Он в изнеможении замолчал. Генрих, стараясь не беспокоить пристальным взглядом, украдкой рассматривал его. Они с Францем не виделись два года. Франц и раньше не отличался ни железным здоровьем, ни физической силой, ни особенной общительностью; худенький, замедленный в движениях, застенчивый человек — таким он был в школе, таким оставался в университете, таким являлся перед студентами и сотрудниками, когда приобрел известность как крупнейший исследователь жизнедеятельности нервных клеток. О нем шутили в дружеском кругу: «Франц потому и занимается синтезом жизни, что ему самому природой отпущено мало жизни».

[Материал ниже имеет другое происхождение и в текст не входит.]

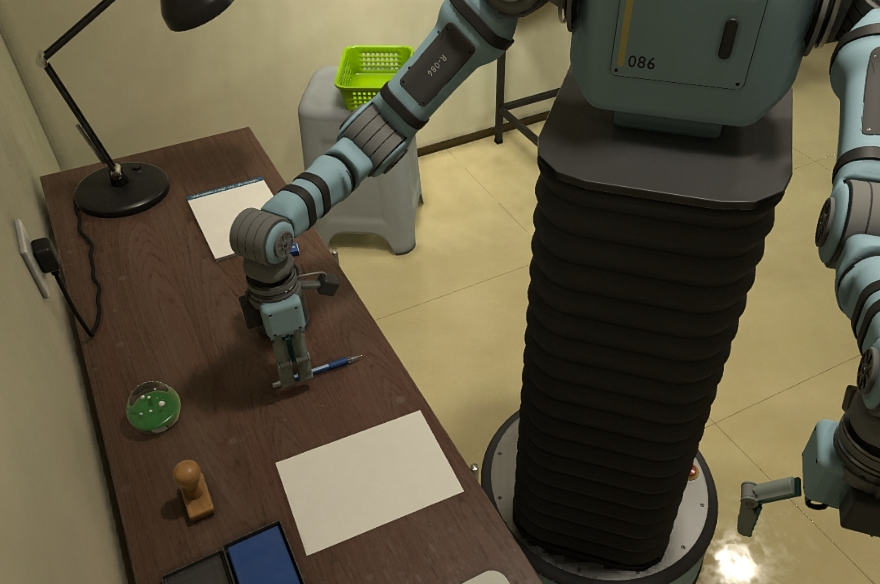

За те два года, что Генрих не встречался с ним, Франц прямо-таки зловеще переменился. Если бы кому-нибудь понадобилось продемонстрировать человека, вконец измученного болезнью, Франц отлично бы подошел. Его природная худоба превратилась в ужасающую костлявость, неизменная бледноватость стала мертвенной бледностью, а щеки и лоб так сжались, что как-то и не воспринимались при первом взгляде. Когда больной поворачивался на бок, голова топориком-профилем выставлялась перед грудью. Но болезненно блестящие глаза глядели разумно, это Генрих отметил сразу и с некоторым недоумением: умный взгляд мало вязался с путаной речью.
Франц догадался, с каким чувством Генрих поглядывает на него, и постарался, чтобы слабо наметившаяся на губах улыбка выглядела насмешливой. Он прошептал:
— Да, конечно… Я упустил из виду, что тебе слова мои кажутся бредом. Через несколько минут ты убедишься, что такое впечатление ошибочно. Дай мне немного собраться с силами.